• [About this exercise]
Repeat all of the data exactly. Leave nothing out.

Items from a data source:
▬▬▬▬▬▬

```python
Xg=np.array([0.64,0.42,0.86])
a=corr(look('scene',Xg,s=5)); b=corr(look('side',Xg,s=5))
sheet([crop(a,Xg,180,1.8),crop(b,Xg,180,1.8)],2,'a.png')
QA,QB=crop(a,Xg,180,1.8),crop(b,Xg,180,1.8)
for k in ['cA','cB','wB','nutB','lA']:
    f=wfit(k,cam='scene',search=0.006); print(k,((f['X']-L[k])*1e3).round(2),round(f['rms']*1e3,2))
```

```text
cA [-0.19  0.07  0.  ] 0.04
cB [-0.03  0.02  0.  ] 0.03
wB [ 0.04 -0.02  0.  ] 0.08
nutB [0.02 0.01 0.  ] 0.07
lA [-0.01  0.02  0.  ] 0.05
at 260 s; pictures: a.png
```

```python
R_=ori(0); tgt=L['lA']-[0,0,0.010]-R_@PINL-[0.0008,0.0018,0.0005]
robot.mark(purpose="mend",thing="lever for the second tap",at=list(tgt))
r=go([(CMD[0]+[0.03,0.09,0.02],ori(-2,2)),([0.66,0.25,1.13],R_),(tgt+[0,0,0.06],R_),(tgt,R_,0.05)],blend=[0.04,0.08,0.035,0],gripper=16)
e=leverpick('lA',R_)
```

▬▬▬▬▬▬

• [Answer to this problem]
```python
Xg=np.array([0.64,0.42,0.86])
a=corr(look('scene',Xg,s=5)); b=corr(look('side',Xg,s=5))
sheet([crop(a,Xg,180,1.8),crop(b,Xg,180,1.8)],2,'a.png')
QA,QB=crop(a,Xg,180,1.8),crop(b,Xg,180,1.8)
for k in ['cA','cB','wB','nutB','lA']:
    f=wfit(k,cam='scene',search=0.006); print(k,((f['X']-L[k])*1e3).round(2),round(f['rms']*1e3,2))
```

```text
cA [-0.19  0.07  0.  ] 0.04
cB [-0.03  0.02  0.  ] 0.03
wB [ 0.04 -0.02  0.  ] 0.08
nutB [0.02 0.01 0.  ] 0.07
lA [-0.01  0.02  0.  ] 0.05
at 260 s; pictures: a.png
```

```python
R_=ori(0); tgt=L['lA']-[0,0,0.010]-R_@PINL-[0.0008,0.0018,0.0005]
robot.mark(purpose="mend",thing="lever for the second tap",at=list(tgt))
r=go([(CMD[0]+[0.03,0.09,0.02],ori(-2,2)),([0.66,0.25,1.13],R_),(tgt+[0,0,0.06],R_),(tgt,R_,0.05)],blend=[0.04,0.08,0.035,0],gripper=16)
e=leverpick('lA',R_)
```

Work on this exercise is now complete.